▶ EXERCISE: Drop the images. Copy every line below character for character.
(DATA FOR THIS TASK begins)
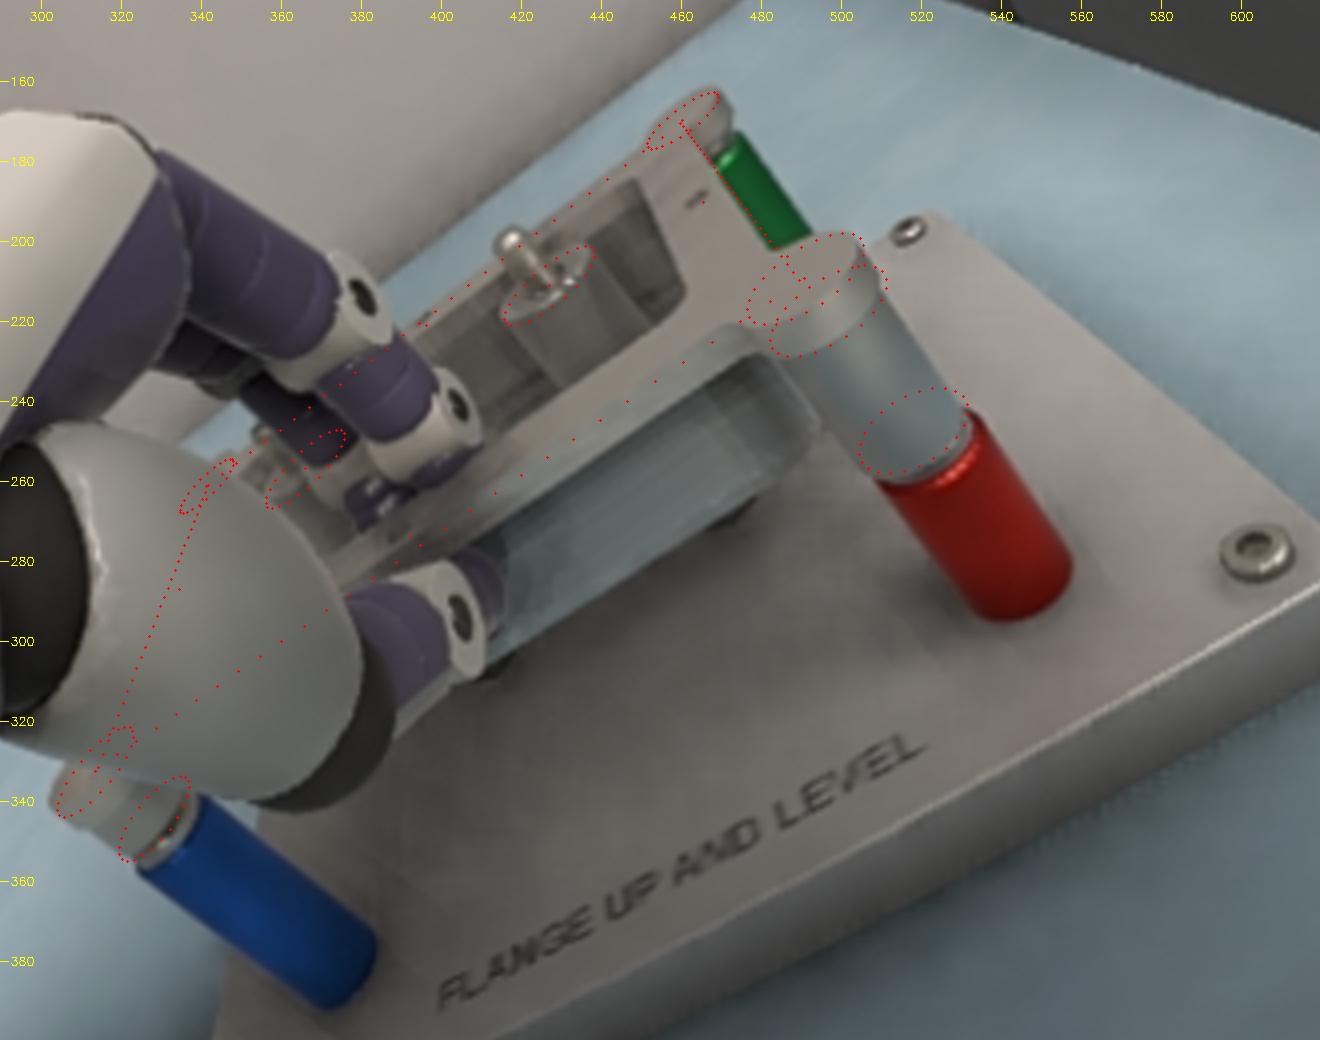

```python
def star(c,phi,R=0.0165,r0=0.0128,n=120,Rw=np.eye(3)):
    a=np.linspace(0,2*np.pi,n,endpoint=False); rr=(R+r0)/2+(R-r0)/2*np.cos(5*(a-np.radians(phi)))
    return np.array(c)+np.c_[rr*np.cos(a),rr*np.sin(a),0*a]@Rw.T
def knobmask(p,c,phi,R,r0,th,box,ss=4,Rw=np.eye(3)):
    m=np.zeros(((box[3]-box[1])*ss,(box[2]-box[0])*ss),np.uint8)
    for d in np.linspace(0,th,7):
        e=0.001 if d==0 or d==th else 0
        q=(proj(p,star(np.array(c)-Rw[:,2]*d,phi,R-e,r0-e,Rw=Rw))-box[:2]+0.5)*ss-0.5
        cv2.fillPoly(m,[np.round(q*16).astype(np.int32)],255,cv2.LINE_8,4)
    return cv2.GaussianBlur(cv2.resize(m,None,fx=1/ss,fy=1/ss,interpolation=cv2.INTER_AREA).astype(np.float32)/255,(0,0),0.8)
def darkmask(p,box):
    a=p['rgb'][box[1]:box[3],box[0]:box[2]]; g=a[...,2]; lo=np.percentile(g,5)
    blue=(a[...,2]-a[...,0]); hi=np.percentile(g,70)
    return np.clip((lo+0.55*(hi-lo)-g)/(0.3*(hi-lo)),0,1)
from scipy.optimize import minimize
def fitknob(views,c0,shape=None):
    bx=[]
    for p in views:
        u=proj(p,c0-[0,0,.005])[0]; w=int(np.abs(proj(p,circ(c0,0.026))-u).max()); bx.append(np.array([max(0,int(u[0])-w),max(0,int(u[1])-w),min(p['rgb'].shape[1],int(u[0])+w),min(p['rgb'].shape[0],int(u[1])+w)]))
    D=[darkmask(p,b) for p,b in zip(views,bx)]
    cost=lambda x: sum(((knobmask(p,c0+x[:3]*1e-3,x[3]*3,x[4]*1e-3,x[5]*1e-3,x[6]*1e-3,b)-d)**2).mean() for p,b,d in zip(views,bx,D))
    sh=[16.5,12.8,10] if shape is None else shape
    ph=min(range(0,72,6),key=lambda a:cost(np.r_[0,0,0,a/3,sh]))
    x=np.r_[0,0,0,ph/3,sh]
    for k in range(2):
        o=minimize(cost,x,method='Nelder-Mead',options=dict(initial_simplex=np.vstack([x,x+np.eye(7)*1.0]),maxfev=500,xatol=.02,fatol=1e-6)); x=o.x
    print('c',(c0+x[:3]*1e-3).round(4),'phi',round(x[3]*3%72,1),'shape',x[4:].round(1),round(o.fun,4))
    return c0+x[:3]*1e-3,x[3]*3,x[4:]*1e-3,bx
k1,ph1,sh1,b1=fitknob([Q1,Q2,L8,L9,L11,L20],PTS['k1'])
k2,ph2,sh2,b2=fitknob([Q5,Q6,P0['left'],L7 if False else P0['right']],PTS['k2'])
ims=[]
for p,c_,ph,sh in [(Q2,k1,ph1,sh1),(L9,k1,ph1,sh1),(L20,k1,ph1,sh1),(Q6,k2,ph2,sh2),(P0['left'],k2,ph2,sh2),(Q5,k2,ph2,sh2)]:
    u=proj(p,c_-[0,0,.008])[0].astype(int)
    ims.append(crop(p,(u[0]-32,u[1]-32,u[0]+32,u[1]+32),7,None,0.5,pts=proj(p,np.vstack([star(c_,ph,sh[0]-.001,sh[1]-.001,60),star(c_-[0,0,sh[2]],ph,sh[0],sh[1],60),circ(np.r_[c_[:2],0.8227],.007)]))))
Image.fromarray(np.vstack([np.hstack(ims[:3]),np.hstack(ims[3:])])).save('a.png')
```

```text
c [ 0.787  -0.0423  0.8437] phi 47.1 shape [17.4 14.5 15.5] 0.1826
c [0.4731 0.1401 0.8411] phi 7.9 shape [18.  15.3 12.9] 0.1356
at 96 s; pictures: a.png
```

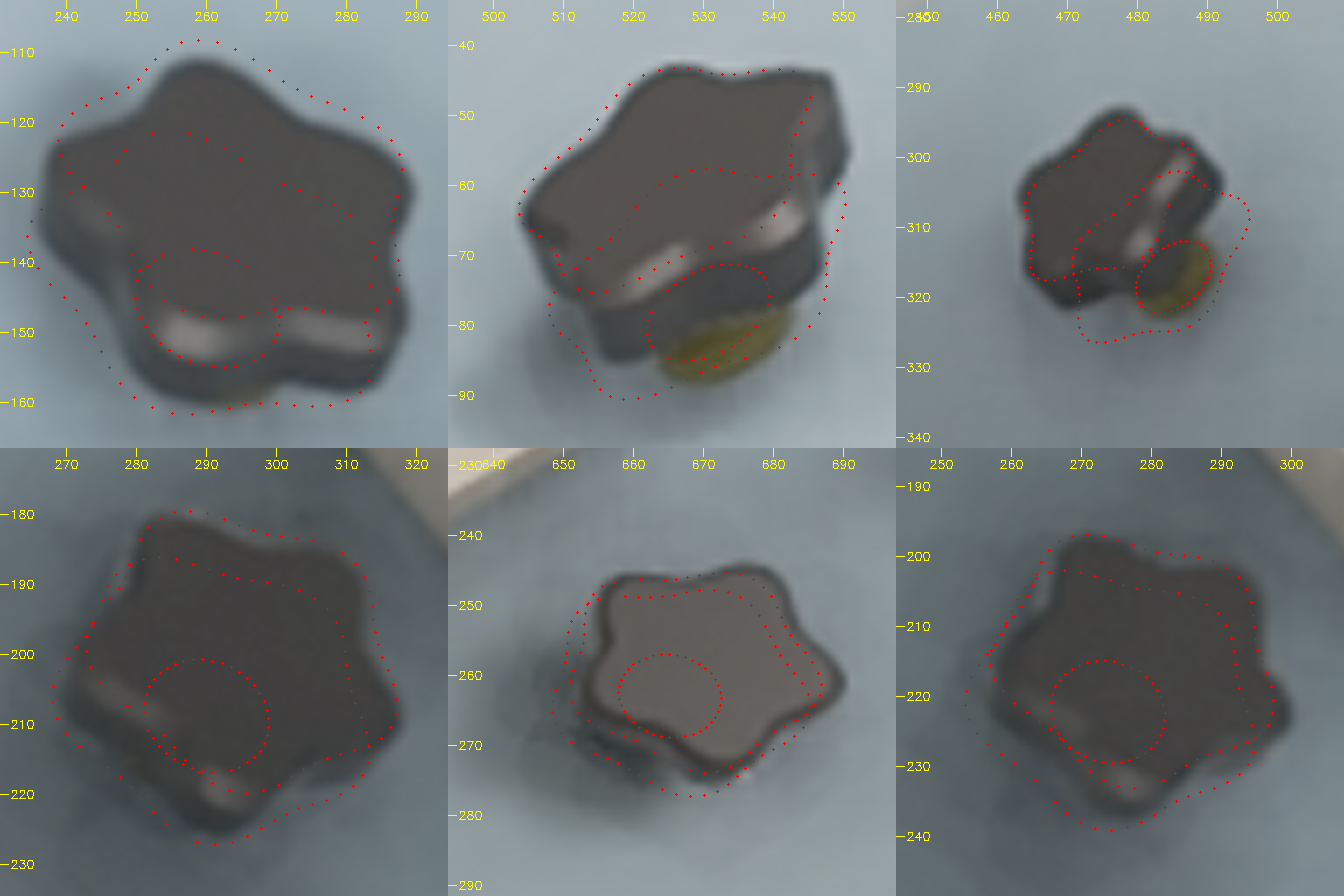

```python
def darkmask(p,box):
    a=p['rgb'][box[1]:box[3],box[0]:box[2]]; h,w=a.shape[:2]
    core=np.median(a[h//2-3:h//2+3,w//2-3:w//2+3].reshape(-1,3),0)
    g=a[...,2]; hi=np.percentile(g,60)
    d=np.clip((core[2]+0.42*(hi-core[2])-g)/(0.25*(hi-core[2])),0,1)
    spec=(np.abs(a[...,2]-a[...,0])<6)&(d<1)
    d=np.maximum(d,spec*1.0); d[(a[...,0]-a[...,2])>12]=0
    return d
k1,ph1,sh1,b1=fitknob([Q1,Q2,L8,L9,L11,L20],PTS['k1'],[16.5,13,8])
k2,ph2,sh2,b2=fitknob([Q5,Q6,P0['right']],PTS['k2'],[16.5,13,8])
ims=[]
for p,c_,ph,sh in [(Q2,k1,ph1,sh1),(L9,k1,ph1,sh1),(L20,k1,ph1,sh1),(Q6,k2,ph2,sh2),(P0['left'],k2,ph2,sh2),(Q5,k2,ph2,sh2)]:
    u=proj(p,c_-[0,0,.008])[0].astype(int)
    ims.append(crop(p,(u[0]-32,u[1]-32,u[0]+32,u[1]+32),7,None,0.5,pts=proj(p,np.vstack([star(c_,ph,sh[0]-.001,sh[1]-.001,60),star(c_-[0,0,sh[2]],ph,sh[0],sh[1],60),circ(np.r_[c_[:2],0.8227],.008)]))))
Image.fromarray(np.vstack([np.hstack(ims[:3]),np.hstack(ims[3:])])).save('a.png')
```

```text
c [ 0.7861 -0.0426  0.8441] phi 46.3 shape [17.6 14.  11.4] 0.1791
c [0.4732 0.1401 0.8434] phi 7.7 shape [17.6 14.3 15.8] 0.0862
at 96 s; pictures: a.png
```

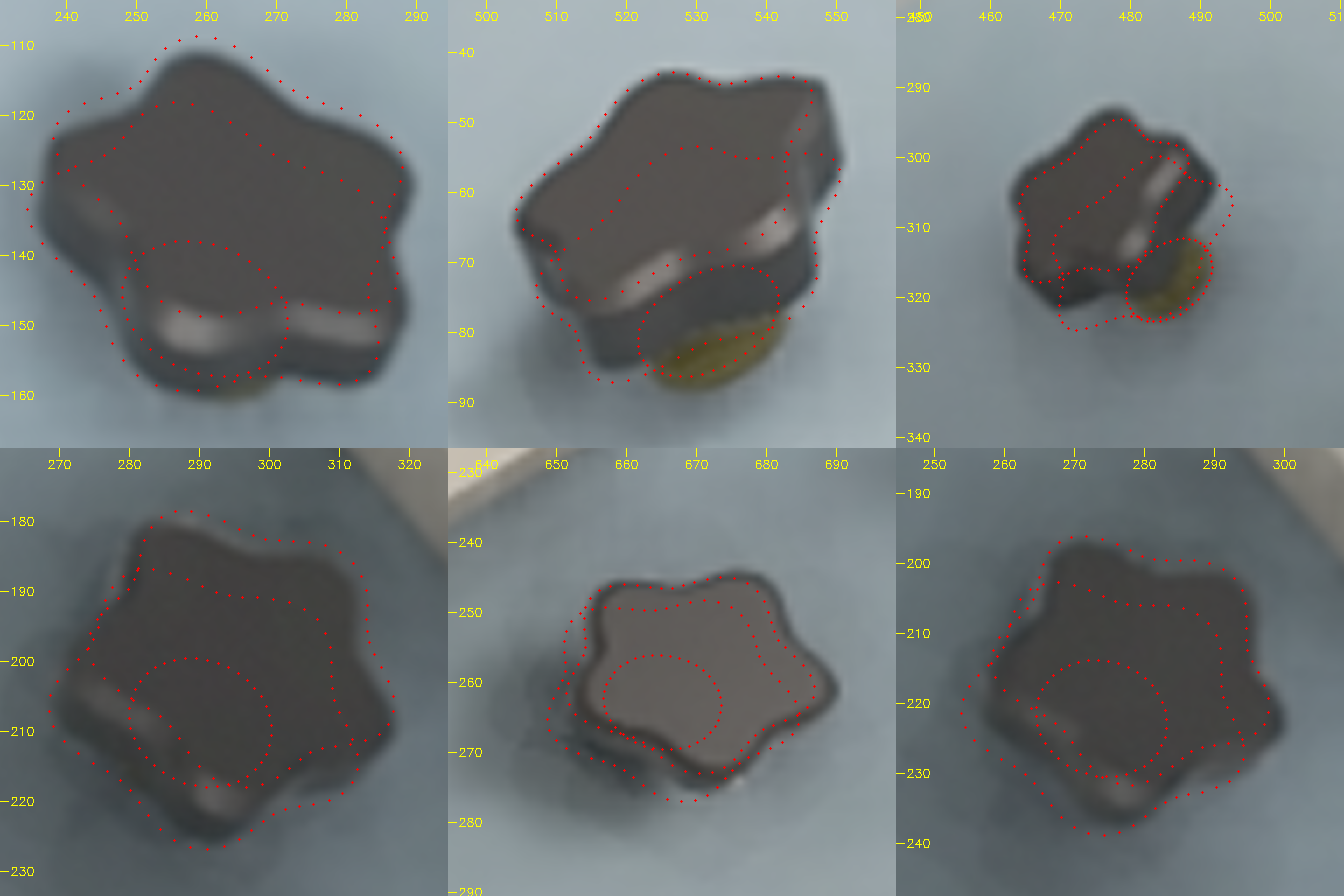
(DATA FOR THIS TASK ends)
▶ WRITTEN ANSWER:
```python
def star(c,phi,R=0.0165,r0=0.0128,n=120,Rw=np.eye(3)):
    a=np.linspace(0,2*np.pi,n,endpoint=False); rr=(R+r0)/2+(R-r0)/2*np.cos(5*(a-np.radians(phi)))
    return np.array(c)+np.c_[rr*np.cos(a),rr*np.sin(a),0*a]@Rw.T
def knobmask(p,c,phi,R,r0,th,box,ss=4,Rw=np.eye(3)):
    m=np.zeros(((box[3]-box[1])*ss,(box[2]-box[0])*ss),np.uint8)
    for d in np.linspace(0,th,7):
        e=0.001 if d==0 or d==th else 0
        q=(proj(p,star(np.array(c)-Rw[:,2]*d,phi,R-e,r0-e,Rw=Rw))-box[:2]+0.5)*ss-0.5
        cv2.fillPoly(m,[np.round(q*16).astype(np.int32)],255,cv2.LINE_8,4)
    return cv2.GaussianBlur(cv2.resize(m,None,fx=1/ss,fy=1/ss,interpolation=cv2.INTER_AREA).astype(np.float32)/255,(0,0),0.8)
def darkmask(p,box):
    a=p['rgb'][box[1]:box[3],box[0]:box[2]]; g=a[...,2]; lo=np.percentile(g,5)
    blue=(a[...,2]-a[...,0]); hi=np.percentile(g,70)
    return np.clip((lo+0.55*(hi-lo)-g)/(0.3*(hi-lo)),0,1)
from scipy.optimize import minimize
def fitknob(views,c0,shape=None):
    bx=[]
    for p in views:
        u=proj(p,c0-[0,0,.005])[0]; w=int(np.abs(proj(p,circ(c0,0.026))-u).max()); bx.append(np.array([max(0,int(u[0])-w),max(0,int(u[1])-w),min(p['rgb'].shape[1],int(u[0])+w),min(p['rgb'].shape[0],int(u[1])+w)]))
    D=[darkmask(p,b) for p,b in zip(views,bx)]
    cost=lambda x: sum(((knobmask(p,c0+x[:3]*1e-3,x[3]*3,x[4]*1e-3,x[5]*1e-3,x[6]*1e-3,b)-d)**2).mean() for p,b,d in zip(views,bx,D))
    sh=[16.5,12.8,10] if shape is None else shape
    ph=min(range(0,72,6),key=lambda a:cost(np.r_[0,0,0,a/3,sh]))
    x=np.r_[0,0,0,ph/3,sh]
    for k in range(2):
        o=minimize(cost,x,method='Nelder-Mead',options=dict(initial_simplex=np.vstack([x,x+np.eye(7)*1.0]),maxfev=500,xatol=.02,fatol=1e-6)); x=o.x
    print('c',(c0+x[:3]*1e-3).round(4),'phi',round(x[3]*3%72,1),'shape',x[4:].round(1),round(o.fun,4))
    return c0+x[:3]*1e-3,x[3]*3,x[4:]*1e-3,bx
k1,ph1,sh1,b1=fitknob([Q1,Q2,L8,L9,L11,L20],PTS['k1'])
k2,ph2,sh2,b2=fitknob([Q5,Q6,P0['left'],L7 if False else P0['right']],PTS['k2'])
ims=[]
for p,c_,ph,sh in [(Q2,k1,ph1,sh1),(L9,k1,ph1,sh1),(L20,k1,ph1,sh1),(Q6,k2,ph2,sh2),(P0['left'],k2,ph2,sh2),(Q5,k2,ph2,sh2)]:
    u=proj(p,c_-[0,0,.008])[0].astype(int)
    ims.append(crop(p,(u[0]-32,u[1]-32,u[0]+32,u[1]+32),7,None,0.5,pts=proj(p,np.vstack([star(c_,ph,sh[0]-.001,sh[1]-.001,60),star(c_-[0,0,sh[2]],ph,sh[0],sh[1],60),circ(np.r_[c_[:2],0.8227],.007)]))))
Image.fromarray(np.vstack([np.hstack(ims[:3]),np.hstack(ims[3:])])).save('a.png')
```

```text
c [ 0.787  -0.0423  0.8437] phi 47.1 shape [17.4 14.5 15.5] 0.1826
c [0.4731 0.1401 0.8411] phi 7.9 shape [18.  15.3 12.9] 0.1356
at 96 s; pictures: a.png
```


```python
def darkmask(p,box):
    a=p['rgb'][box[1]:box[3],box[0]:box[2]]; h,w=a.shape[:2]
    core=np.median(a[h//2-3:h//2+3,w//2-3:w//2+3].reshape(-1,3),0)
    g=a[...,2]; hi=np.percentile(g,60)
    d=np.clip((core[2]+0.42*(hi-core[2])-g)/(0.25*(hi-core[2])),0,1)
    spec=(np.abs(a[...,2]-a[...,0])<6)&(d<1)
    d=np.maximum(d,spec*1.0); d[(a[...,0]-a[...,2])>12]=0
    return d
k1,ph1,sh1,b1=fitknob([Q1,Q2,L8,L9,L11,L20],PTS['k1'],[16.5,13,8])
k2,ph2,sh2,b2=fitknob([Q5,Q6,P0['right']],PTS['k2'],[16.5,13,8])
ims=[]
for p,c_,ph,sh in [(Q2,k1,ph1,sh1),(L9,k1,ph1,sh1),(L20,k1,ph1,sh1),(Q6,k2,ph2,sh2),(P0['left'],k2,ph2,sh2),(Q5,k2,ph2,sh2)]:
    u=proj(p,c_-[0,0,.008])[0].astype(int)
    ims.append(crop(p,(u[0]-32,u[1]-32,u[0]+32,u[1]+32),7,None,0.5,pts=proj(p,np.vstack([star(c_,ph,sh[0]-.001,sh[1]-.001,60),star(c_-[0,0,sh[2]],ph,sh[0],sh[1],60),circ(np.r_[c_[:2],0.8227],.008)]))))
Image.fromarray(np.vstack([np.hstack(ims[:3]),np.hstack(ims[3:])])).save('a.png')
```

```text
c [ 0.7861 -0.0426  0.8441] phi 46.3 shape [17.6 14.  11.4] 0.1791
c [0.4732 0.1401 0.8434] phi 7.7 shape [17.6 14.3 15.8] 0.0862
at 96 s; pictures: a.png
```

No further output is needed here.